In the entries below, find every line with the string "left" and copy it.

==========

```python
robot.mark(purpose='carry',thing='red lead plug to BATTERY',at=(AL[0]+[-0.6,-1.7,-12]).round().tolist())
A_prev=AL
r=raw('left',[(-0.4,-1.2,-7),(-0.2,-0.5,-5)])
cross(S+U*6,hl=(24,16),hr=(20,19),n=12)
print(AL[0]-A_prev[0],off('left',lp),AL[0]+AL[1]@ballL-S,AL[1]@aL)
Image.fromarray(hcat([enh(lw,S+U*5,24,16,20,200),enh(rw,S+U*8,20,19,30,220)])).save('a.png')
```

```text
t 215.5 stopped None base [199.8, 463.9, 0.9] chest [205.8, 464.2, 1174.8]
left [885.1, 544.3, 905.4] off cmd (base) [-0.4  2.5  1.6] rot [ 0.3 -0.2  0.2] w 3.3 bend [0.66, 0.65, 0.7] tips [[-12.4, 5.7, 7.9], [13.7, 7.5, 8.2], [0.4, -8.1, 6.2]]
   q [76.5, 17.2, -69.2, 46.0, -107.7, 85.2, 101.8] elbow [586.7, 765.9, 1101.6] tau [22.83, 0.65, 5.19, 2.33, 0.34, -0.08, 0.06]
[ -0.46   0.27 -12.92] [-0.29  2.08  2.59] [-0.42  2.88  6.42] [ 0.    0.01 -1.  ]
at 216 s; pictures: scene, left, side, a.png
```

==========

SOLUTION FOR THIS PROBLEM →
r=raw('left',[(-0.4,-1.2,-7),(-0.2,-0.5,-5)])
print(AL[0]-A_prev[0],off('left',lp),AL[0]+AL[1]@ballL-S,AL[1]@aL)
left [885.1, 544.3, 905.4] off cmd (base) [-0.4  2.5  1.6] rot [ 0.3 -0.2  0.2] w 3.3 bend [0.66, 0.65, 0.7] tips [[-12.4, 5.7, 7.9], [13.7, 7.5, 8.2], [0.4, -8.1, 6.2]]
at 216 s; pictures: scene, left, side, a.png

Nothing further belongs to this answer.